A D.C. Council member will propose a program this year aimed at bringing universal health care coverage to the District — an idea that lines up with the priorities of the mayor and council chairman.
Council member David A. Catania is crafting a program he says would provide a bridge between health care coverage for the city’s poorest residents and those who have access to a plan through their employer.
“It’s a more incremental approach that I think frankly is going to be more successful,” said Mr. Catania, at-large independent and chairman of the council’s health committee.
The program — called Healthy D.C. — would be partially government-subsidized but include a reduced premium that depends on the income of the enrollee.
It also would include a co-pay and deductibles and provide coverage for primary care and hospitalizations, but it would not cover services such as home visits or chiropractic care.
Mr. Catania said his proposal is part of a three-pronged approach to expand health care that includes enrolling additional residents and children in the District’s Medicaid and HealthCare Alliance programs.

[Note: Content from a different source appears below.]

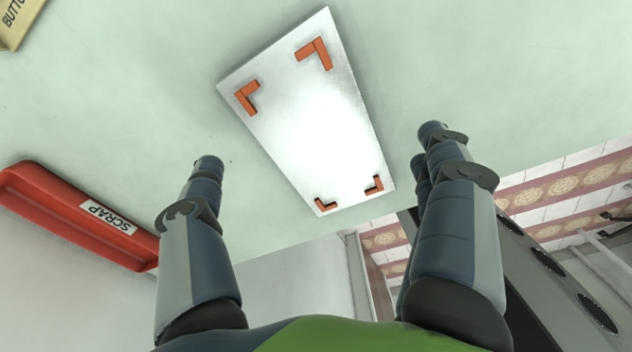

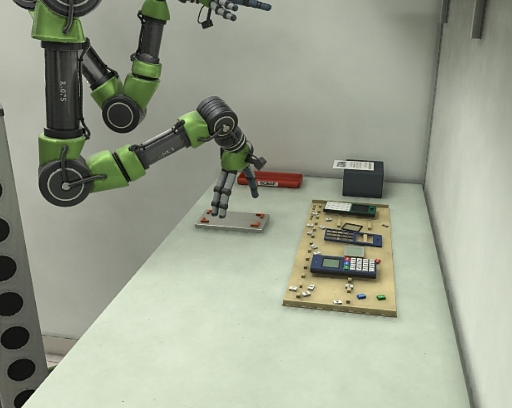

He said it would ideally target residents at 200 percent to 300 percent of the federal poverty level and reduce the city’s number of uninsured residents by roughly 12,000.

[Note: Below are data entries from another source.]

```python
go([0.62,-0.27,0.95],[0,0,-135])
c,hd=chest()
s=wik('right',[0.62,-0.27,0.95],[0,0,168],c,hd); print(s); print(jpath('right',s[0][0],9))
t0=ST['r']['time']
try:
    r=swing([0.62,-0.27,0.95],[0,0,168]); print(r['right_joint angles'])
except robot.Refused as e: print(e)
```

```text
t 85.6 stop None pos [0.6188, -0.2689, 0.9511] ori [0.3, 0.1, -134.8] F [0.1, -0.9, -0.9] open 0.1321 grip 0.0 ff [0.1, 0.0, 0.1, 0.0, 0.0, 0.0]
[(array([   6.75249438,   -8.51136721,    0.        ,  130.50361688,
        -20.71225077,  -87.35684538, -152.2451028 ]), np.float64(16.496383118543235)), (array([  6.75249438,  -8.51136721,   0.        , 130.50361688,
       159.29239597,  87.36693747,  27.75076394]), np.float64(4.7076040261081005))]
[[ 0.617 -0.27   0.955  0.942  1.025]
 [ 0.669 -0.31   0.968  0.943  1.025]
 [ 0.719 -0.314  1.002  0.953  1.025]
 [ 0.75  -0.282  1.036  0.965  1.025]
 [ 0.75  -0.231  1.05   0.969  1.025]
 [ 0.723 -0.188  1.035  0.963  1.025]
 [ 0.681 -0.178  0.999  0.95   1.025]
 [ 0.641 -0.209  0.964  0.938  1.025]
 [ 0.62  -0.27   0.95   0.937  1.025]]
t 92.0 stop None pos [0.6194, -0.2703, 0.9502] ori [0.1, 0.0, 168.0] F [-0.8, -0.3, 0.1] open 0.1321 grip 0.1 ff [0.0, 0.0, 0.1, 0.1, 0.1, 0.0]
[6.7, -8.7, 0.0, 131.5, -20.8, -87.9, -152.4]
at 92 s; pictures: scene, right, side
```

A report commissioned by the D.C. Council and released yesterday by the Rand Corp. shows that 9.8 percent of D.C. residents — or about 55,000 — are uninsured.
The District — which had a population of roughly 581,000 in 2006, according to U.S. Census Bureau estimates — has a lower percentage of uninsured residents than other cities with comparable demographics.
Nearly 16 percent of Atlanta residents are uninsured, compared with 19 percent in Philadelphia and 22 percent in Detroit.
Mr. Catania’s proposal comes as other states have adopted or are contemplating universal health care coverage amid calls for reforms on the national level.
Massachusetts in 2006 adopted a first-in-the-nation mandate that every resident have health insurance if an affordable plan is available.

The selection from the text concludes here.